Yemeni authorities should immediately reveal the whereabouts of a southern Yemeni opposition leader and his son who were forcibly disappeared in February 2011, Human Rights Watch said today. Human Rights Watch expressed grave concern for the health of Hassan Baoum, an ailing leader of Yemen's separatist Southern Movement, and believes authorities may be holding the two men solely because of their political views.
"Four months after masked Yemeni security forces snatched Hassan Baoum and his son from a hospital, their family has been told nothing of their fate," said Joe Stork, deputy Middle East director at Human Rights Watch. "Yemeni authorities should immediately reveal their whereabouts and set them free if they haven't been charged with a recognized criminal offense."
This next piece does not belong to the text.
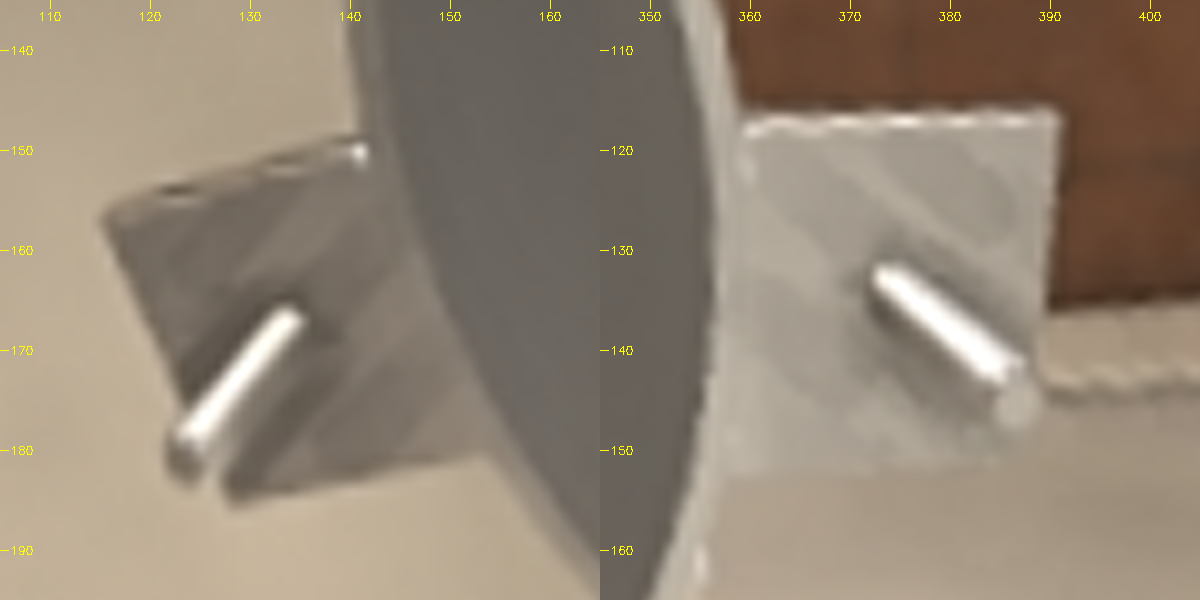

Hassan Baoum, 68, and his son Fawaz, 34, have been missing since February 20. Masked men in state security force uniforms took them from al-Naqib hospital in the southern port city of Aden, according to patients and staff. Hassan Baoum, whose medical conditions include diabetes, renal impairment, and a heart condition, had been in a hospital bed awaiting treatment. The masked men did not provide any explanation or show a warrant, the witnesses said.
Hassan Baoum chairs the Supreme Council of the Southern Movement, an opposition coalition that seeks independence or increased autonomy for southern Yemen, which was a separate republic before it united with North Yemen in 1990. Since 2007, the Southern Movement has been protesting what it views as economic and political discrimination by President Ali Abdullah Saleh's government against southern Yemenis. The Southern Movement also has joined the anti-Saleh protests that have swept Yemen since February.
Family members have received no official confirmation of the men's detention; nor have they been told where they are being held. Two days after the men were taken from the hospital, a person known to the family who worked with local security forces confidentially told relatives that the men had been transferred to a Political Security prison in the capital, Sanaa.
In March, an intermediary told the family that National Security, a different security branch, was holding Hassan and Fawaz Baoum and that authorities had denied the International Committee of the Red Cross access to the men. Since then, the family has received occasional, anonymous calls saying the two men are being held in various parts of Yemen, but they have not been able to verify the information.
"We have tried everything to learn where our relatives are, but we still have no idea about their fate," Saba Baoum, one of Hassan Baoum's daughters, told Human Rights Watch. "We are very, very worried."A government's refusal to acknowledge a person's detention or to provide a detainee's whereabouts following arrest by state security forces is an enforced disappearance, a serious violation of international human rights law, Human Rights Watch said. Enforced disappearances frequently result in violations of the right to life, liberty, and security of the person, the right not to be subjected to torture, and the right to recognition as a person before the law.
Authorities had detained Hassan and Fawaz Baoum three previous times since 2007 on charges that included planning illegal demonstrations and instigating riots. After the first two arrests, each was convicted but released on time served, a relative said. Hassan Baoum was detained for three months in 2007, for six months in 2008, and again from November 2010 to January 2011. Fawaz Baoum was detained with his father in 2007 and 2010, and separately in 2009. Relatives said that at some points during those detentions, Hassan Baoum was held incommunicado and without medical assistance.
"Those who ordered and carried out the disappearances are putting the lives of Hassan Baoum and his son at risk and are directly responsible for any harm they suffer," Stork said. "But it is the government's responsibility to end this situation immediately and verify the whereabouts of the two men."
Background
In 2008, Human Rights Watch documented a broad pattern of enforced disappearances in Yemen, and found that the government's Political Security and National Security agencies played key roles. In 2009, Human Rights Watch documented security forces' unlawful methods against the Southern Movement, including the use of lethal force against unarmed demonstrators and the detention of hundreds of the group's suspected members and leaders for periods as long as six months, often without judicial review or contact with lawyers.
Human Rights Watch has confirmed the deaths of 167 people since February in attacks by state security forces or armed pro-government assailants - often facilitated by security forces - on peaceful anti-Saleh protesters.
Foreign governments should take measures that include freezing the assets of Saleh and top security officials until such abuses stop and those responsible are held to account, Human Rights Watch said.